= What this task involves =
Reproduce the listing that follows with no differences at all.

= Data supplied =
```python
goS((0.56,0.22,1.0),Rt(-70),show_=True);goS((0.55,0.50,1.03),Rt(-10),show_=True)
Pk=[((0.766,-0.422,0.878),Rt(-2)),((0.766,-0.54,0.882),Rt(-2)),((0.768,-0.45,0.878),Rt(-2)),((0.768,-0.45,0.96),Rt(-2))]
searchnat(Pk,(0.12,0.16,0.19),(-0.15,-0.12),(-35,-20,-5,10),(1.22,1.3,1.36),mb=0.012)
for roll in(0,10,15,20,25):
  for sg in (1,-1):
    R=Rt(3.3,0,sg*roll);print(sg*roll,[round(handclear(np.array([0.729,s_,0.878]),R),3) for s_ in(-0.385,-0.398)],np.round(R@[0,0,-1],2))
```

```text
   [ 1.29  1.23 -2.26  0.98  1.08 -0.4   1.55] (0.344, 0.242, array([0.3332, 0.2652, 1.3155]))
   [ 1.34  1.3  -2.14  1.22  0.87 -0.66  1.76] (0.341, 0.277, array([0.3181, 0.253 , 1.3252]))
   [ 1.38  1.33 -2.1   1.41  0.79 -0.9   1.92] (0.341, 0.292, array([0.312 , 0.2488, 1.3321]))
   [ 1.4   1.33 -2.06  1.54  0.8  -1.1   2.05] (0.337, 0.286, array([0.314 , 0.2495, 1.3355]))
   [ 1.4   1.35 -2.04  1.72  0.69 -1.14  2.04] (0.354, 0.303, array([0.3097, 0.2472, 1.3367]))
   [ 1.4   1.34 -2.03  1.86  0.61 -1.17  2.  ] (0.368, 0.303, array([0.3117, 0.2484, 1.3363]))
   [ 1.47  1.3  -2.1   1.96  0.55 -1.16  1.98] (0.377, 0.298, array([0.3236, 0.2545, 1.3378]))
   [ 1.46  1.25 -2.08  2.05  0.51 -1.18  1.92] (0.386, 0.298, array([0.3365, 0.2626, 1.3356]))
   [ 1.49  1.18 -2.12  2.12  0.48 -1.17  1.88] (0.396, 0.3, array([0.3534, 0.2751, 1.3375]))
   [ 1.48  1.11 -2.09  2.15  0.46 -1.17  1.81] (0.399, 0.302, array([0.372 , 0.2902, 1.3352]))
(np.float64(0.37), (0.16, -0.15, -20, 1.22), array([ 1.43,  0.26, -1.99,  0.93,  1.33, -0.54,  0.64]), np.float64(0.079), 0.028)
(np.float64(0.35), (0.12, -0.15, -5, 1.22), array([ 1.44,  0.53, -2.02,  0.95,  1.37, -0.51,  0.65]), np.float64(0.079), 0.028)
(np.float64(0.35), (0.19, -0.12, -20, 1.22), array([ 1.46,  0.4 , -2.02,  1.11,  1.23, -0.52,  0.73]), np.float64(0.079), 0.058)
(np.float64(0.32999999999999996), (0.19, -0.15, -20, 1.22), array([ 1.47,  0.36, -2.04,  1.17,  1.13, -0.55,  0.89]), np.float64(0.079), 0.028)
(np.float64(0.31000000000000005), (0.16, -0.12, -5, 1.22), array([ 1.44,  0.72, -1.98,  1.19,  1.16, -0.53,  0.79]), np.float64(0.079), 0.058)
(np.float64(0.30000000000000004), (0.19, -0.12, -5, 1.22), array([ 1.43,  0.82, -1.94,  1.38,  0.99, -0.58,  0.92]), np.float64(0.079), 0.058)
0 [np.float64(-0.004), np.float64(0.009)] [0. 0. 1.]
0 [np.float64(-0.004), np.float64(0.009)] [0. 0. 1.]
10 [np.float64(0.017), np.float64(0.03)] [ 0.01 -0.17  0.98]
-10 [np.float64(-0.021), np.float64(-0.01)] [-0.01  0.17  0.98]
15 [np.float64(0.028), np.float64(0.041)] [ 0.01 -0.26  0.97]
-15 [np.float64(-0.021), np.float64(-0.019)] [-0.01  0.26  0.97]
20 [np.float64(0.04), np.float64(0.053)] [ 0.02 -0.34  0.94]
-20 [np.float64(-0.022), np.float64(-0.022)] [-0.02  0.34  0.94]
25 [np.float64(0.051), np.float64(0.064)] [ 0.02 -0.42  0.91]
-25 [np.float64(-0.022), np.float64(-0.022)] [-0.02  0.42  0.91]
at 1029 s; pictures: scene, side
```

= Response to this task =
```python
goS((0.56,0.22,1.0),Rt(-70),show_=True);goS((0.55,0.50,1.03),Rt(-10),show_=True)
Pk=[((0.766,-0.422,0.878),Rt(-2)),((0.766,-0.54,0.882),Rt(-2)),((0.768,-0.45,0.878),Rt(-2)),((0.768,-0.45,0.96),Rt(-2))]
searchnat(Pk,(0.12,0.16,0.19),(-0.15,-0.12),(-35,-20,-5,10),(1.22,1.3,1.36),mb=0.012)
for roll in(0,10,15,20,25):
  for sg in (1,-1):
    R=Rt(3.3,0,sg*roll);print(sg*roll,[round(handclear(np.array([0.729,s_,0.878]),R),3) for s_ in(-0.385,-0.398)],np.round(R@[0,0,-1],2))
```

```text
   [ 1.29  1.23 -2.26  0.98  1.08 -0.4   1.55] (0.344, 0.242, array([0.3332, 0.2652, 1.3155]))
   [ 1.34  1.3  -2.14  1.22  0.87 -0.66  1.76] (0.341, 0.277, array([0.3181, 0.253 , 1.3252]))
   [ 1.38  1.33 -2.1   1.41  0.79 -0.9   1.92] (0.341, 0.292, array([0.312 , 0.2488, 1.3321]))
   [ 1.4   1.33 -2.06  1.54  0.8  -1.1   2.05] (0.337, 0.286, array([0.314 , 0.2495, 1.3355]))
   [ 1.4   1.35 -2.04  1.72  0.69 -1.14  2.04] (0.354, 0.303, array([0.3097, 0.2472, 1.3367]))
   [ 1.4   1.34 -2.03  1.86  0.61 -1.17  2.  ] (0.368, 0.303, array([0.3117, 0.2484, 1.3363]))
   [ 1.47  1.3  -2.1   1.96  0.55 -1.16  1.98] (0.377, 0.298, array([0.3236, 0.2545, 1.3378]))
   [ 1.46  1.25 -2.08  2.05  0.51 -1.18  1.92] (0.386, 0.298, array([0.3365, 0.2626, 1.3356]))
   [ 1.49  1.18 -2.12  2.12  0.48 -1.17  1.88] (0.396, 0.3, array([0.3534, 0.2751, 1.3375]))
   [ 1.48  1.11 -2.09  2.15  0.46 -1.17  1.81] (0.399, 0.302, array([0.372 , 0.2902, 1.3352]))
(np.float64(0.37), (0.16, -0.15, -20, 1.22), array([ 1.43,  0.26, -1.99,  0.93,  1.33, -0.54,  0.64]), np.float64(0.079), 0.028)
(np.float64(0.35), (0.12, -0.15, -5, 1.22), array([ 1.44,  0.53, -2.02,  0.95,  1.37, -0.51,  0.65]), np.float64(0.079), 0.028)
(np.float64(0.35), (0.19, -0.12, -20, 1.22), array([ 1.46,  0.4 , -2.02,  1.11,  1.23, -0.52,  0.73]), np.float64(0.079), 0.058)
(np.float64(0.32999999999999996), (0.19, -0.15, -20, 1.22), array([ 1.47,  0.36, -2.04,  1.17,  1.13, -0.55,  0.89]), np.float64(0.079), 0.028)
(np.float64(0.31000000000000005), (0.16, -0.12, -5, 1.22), array([ 1.44,  0.72, -1.98,  1.19,  1.16, -0.53,  0.79]), np.float64(0.079), 0.058)
(np.float64(0.30000000000000004), (0.19, -0.12, -5, 1.22), array([ 1.43,  0.82, -1.94,  1.38,  0.99, -0.58,  0.92]), np.float64(0.079), 0.058)
0 [np.float64(-0.004), np.float64(0.009)] [0. 0. 1.]
0 [np.float64(-0.004), np.float64(0.009)] [0. 0. 1.]
10 [np.float64(0.017), np.float64(0.03)] [ 0.01 -0.17  0.98]
-10 [np.float64(-0.021), np.float64(-0.01)] [-0.01  0.17  0.98]
15 [np.float64(0.028), np.float64(0.041)] [ 0.01 -0.26  0.97]
-15 [np.float64(-0.021), np.float64(-0.019)] [-0.01  0.26  0.97]
20 [np.float64(0.04), np.float64(0.053)] [ 0.02 -0.34  0.94]
-20 [np.float64(-0.022), np.float64(-0.022)] [-0.02  0.34  0.94]
25 [np.float64(0.051), np.float64(0.064)] [ 0.02 -0.42  0.91]
-25 [np.float64(-0.022), np.float64(-0.022)] [-0.02  0.42  0.91]
at 1029 s; pictures: scene, side
```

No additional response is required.